Improving Public Transport

  10.  Rural people have long faced a situation of declining bus services which are increasingly expensive. The Ten Year Transport Plan has significantly increased the funding of rural buses through the Rural Bus Subsidy Grant to £32.5 million per annum. However, we believe a further increase in funding is needed to around £60 million per annum, to allow all English counties to benefit from pioneering public transport schemes, such as the Lincolnshire Interconnect project.

  11.  We also believe the Rural Bus Subsidy Grant should evolve into a Rural Transport Grant offering support for improved bus, rail and innovative rural public transport schemes—including rural car clubs. These issues are examined in more detail in a recent CPRE/Transport 2000 report, The Rural Thoroughbred—Buses in the Countryside (enclosed).

  12.  Unfortunately, many rural bus services in existence before the Rural Bus Subsidy Grant came into operation, are now being badly hit by rising fuel costs and commercial operators are withdrawing services at short notice in counties like Kent and across the South West. We recommend that fuel duty rebate for buses running on ultra-low sulphur diesel is increased from 75 per cent to 100 per cent (at a cost of around £105 million) to help reduce this problem.

Reducing other types of motoring taxation

  13.  Recent Budgets have reduced the rate of VED for cars with engines up to 1,100 cc.
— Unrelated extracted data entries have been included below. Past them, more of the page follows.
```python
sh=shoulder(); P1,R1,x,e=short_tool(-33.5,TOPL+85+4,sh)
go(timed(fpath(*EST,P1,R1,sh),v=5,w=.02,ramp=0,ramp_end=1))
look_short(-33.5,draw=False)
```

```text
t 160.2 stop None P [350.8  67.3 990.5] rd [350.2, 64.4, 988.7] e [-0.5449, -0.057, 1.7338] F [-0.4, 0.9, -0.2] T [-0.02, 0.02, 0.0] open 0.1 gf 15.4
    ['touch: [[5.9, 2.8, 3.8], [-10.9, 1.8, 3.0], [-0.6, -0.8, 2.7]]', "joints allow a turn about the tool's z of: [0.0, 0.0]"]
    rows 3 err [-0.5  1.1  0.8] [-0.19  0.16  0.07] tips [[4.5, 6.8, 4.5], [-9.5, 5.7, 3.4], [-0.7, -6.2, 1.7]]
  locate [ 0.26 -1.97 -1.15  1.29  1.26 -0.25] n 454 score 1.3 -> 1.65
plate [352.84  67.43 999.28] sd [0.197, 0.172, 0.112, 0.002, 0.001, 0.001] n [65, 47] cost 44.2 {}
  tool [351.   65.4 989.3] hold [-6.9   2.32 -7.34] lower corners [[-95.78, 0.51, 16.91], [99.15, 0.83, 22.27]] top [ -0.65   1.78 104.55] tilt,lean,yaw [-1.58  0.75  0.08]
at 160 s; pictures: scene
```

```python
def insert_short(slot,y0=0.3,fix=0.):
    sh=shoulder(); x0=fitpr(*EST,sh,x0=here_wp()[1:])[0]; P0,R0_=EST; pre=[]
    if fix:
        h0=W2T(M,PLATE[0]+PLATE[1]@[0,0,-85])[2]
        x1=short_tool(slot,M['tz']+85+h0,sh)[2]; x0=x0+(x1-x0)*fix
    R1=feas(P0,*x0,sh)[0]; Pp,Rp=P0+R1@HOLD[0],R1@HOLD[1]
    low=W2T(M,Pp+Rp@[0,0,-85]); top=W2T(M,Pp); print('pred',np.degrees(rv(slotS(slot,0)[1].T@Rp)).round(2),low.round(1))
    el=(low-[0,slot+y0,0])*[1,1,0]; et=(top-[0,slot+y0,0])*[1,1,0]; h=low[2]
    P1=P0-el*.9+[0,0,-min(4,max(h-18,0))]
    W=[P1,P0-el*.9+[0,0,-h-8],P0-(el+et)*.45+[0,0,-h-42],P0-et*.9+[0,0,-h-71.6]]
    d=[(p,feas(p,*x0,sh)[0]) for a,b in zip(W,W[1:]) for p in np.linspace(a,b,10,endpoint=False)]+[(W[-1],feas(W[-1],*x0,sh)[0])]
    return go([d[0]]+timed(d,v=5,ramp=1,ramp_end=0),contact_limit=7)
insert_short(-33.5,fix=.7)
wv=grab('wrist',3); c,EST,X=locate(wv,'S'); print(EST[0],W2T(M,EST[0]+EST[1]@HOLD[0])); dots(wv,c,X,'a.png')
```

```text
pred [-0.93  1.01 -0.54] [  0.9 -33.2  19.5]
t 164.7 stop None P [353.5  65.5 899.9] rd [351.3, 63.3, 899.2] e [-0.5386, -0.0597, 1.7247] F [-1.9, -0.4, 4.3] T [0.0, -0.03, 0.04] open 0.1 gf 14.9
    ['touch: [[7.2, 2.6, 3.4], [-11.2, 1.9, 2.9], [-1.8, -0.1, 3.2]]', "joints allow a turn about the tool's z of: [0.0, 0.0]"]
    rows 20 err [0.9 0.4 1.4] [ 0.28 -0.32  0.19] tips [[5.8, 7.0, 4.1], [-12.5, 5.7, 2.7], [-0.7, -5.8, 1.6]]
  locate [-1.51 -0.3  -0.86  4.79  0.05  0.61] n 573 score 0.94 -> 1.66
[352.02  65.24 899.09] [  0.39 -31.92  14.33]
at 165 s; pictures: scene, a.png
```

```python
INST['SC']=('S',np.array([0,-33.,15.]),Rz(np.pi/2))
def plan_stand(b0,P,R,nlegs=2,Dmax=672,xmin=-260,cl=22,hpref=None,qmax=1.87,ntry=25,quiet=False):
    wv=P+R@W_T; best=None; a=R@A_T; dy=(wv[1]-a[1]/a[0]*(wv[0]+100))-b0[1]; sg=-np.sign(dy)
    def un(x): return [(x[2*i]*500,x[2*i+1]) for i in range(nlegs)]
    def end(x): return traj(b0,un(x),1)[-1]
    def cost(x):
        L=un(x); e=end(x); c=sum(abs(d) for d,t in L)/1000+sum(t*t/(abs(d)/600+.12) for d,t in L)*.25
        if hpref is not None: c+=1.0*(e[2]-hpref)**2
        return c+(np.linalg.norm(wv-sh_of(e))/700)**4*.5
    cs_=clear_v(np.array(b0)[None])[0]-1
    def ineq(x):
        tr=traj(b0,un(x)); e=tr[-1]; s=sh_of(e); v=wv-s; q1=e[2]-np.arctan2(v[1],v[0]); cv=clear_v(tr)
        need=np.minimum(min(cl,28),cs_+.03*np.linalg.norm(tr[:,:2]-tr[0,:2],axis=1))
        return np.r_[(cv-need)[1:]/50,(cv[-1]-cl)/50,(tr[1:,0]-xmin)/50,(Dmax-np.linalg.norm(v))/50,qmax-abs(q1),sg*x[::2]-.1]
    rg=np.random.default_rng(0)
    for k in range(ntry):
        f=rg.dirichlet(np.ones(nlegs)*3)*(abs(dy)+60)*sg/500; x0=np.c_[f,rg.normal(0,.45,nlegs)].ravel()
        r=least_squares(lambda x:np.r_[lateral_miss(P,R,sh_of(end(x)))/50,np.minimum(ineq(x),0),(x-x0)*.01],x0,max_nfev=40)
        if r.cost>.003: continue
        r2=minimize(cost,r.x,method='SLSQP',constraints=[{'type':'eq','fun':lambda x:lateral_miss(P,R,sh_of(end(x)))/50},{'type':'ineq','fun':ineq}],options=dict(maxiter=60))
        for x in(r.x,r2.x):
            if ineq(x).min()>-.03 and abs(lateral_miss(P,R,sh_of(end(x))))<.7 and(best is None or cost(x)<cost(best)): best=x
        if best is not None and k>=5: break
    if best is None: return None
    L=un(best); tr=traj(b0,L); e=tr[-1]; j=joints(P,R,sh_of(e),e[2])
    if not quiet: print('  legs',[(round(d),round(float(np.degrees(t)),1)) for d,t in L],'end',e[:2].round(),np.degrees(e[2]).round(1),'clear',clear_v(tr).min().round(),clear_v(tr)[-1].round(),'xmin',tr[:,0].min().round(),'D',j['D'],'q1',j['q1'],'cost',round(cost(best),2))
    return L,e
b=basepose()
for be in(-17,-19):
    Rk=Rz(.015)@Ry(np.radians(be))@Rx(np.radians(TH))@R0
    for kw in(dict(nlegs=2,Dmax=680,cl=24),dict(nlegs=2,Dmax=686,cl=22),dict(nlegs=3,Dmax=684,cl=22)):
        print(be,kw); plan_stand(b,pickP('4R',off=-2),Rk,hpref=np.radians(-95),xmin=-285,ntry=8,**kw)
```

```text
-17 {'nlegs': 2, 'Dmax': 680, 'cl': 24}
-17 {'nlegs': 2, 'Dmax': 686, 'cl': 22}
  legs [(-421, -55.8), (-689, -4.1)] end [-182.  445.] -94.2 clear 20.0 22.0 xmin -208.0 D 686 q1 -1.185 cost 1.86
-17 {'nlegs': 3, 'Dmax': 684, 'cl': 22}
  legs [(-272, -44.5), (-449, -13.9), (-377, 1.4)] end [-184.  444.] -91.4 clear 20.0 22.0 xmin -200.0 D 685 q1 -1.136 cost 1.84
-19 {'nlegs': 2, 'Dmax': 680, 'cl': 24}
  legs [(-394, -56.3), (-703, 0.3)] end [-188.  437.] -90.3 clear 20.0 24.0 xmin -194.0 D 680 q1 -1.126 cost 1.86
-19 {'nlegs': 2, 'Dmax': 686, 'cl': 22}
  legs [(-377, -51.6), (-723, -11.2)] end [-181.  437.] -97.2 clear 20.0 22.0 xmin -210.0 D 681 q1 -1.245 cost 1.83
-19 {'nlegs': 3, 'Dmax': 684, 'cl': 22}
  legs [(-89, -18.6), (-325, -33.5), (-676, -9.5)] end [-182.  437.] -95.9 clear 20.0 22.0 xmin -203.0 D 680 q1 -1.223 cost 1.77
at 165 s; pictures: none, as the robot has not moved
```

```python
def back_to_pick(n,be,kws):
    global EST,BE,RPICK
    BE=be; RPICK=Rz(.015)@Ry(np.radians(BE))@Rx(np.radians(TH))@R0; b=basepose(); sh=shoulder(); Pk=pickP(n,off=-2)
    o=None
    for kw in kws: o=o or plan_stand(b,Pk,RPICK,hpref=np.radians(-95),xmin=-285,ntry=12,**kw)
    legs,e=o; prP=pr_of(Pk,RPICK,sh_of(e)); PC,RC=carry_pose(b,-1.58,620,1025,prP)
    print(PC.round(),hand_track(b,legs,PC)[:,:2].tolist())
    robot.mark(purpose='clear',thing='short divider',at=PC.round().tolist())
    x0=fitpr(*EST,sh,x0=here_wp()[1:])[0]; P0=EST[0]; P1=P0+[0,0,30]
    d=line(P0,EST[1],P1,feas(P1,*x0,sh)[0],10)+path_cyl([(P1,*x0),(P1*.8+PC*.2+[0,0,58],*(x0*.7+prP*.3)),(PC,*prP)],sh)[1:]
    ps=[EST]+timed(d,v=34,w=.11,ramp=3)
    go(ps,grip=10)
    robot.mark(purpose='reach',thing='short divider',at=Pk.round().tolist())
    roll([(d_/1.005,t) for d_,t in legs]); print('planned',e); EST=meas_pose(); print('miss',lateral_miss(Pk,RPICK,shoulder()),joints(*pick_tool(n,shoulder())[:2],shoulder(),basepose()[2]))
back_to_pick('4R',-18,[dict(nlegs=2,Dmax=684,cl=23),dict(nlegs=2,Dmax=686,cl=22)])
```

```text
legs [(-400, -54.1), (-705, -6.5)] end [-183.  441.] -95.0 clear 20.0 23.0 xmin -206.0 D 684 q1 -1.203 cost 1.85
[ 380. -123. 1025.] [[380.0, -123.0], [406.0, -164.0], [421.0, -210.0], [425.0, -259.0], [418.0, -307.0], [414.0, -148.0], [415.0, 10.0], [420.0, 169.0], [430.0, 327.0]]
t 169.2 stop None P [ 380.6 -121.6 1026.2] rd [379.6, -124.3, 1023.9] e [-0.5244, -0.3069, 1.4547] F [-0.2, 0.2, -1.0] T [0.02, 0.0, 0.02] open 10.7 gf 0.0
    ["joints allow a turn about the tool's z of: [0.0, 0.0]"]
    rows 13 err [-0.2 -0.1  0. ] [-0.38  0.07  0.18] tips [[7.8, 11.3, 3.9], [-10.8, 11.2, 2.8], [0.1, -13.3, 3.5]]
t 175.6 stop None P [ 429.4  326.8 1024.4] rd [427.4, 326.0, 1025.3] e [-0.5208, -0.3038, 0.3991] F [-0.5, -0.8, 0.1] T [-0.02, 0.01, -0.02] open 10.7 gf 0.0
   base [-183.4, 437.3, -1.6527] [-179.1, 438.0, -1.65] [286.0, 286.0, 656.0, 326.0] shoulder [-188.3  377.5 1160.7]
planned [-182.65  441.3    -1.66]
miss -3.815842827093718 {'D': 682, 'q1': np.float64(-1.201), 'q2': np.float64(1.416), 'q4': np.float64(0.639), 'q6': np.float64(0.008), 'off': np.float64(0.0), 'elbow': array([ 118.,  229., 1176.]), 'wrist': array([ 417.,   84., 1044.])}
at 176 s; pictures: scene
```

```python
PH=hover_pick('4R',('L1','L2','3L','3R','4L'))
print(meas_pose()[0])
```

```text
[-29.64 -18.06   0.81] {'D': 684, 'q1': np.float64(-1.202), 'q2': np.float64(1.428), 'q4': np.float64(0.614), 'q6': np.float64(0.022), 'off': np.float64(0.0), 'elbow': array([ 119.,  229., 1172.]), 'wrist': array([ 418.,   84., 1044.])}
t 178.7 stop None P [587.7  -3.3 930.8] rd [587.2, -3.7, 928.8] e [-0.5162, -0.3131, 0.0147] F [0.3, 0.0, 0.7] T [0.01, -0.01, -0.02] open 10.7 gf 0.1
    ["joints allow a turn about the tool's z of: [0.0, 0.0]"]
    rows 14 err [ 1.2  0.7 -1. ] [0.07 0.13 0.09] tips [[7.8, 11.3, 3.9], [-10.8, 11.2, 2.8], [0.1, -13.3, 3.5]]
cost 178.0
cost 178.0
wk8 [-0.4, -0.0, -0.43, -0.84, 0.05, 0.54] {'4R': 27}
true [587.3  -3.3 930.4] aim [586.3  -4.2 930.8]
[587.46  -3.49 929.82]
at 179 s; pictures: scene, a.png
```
This change will help to offset increases in petrol costs, but further reductions in VED in future would help to shift the burden of taxation from ownership to use which is more likely to benefit those on low incomes.

  14.  We support the recent recommendations put forward by the Institute of Public Policy Research in its Suggested Compensation Package for High Oil Prices for a £50 cut in VED for cars up to 1,800 cc (about two-thirds of cars) at a cost to the Treasury of around £800 million a year. IPPR estimates that this would be worth more to the motorist doing average mileage in both urban and rural areas than a 3p per litre cut in fuel duty.

Improving services

  15.  Increasing car travel in the past 20 years has coincided with—and been a factor in—the decline in services which has affected rural areas in particular. The forthcoming Rural White Paper should deliver new funding for rural service actions plans, which set out minimum service standards for rural people and promote innovative forms of delivery so services are provided near homes. In addition all villages should have IT facilities to help business diversification and enhance access to services without needing to use a car.

  16.  A Rural Services Fund, as proposed by IPPR and financed by the additional revenue from petrol taxes and VAT receipts from higher oil prices, could help support local shops, rural petrol stations and other rural service in isolated communities. We recommend that £100 million be dedicated to this fund and spent through grants, rate relief and other methods to increase the accessibility of essential services for rural dwellers.

Helping those in need

  17.  We cannot duck the need to reduce the environmental consequences of traffic growth. There is more that can be done, however, to address the potential hardship caused by rising petrol costs of poor rural residents in remote areas where car use is essential. Options include: increasing the level of means-tested benefits to incorporate a "rural travel bonus" for claimants with rural postcodes; introducing a Rural Council Tax Rebate for remote rural areas; and enabling employers to provide tax-free travel vouchers that could be used on a range of travel modes, including taxis.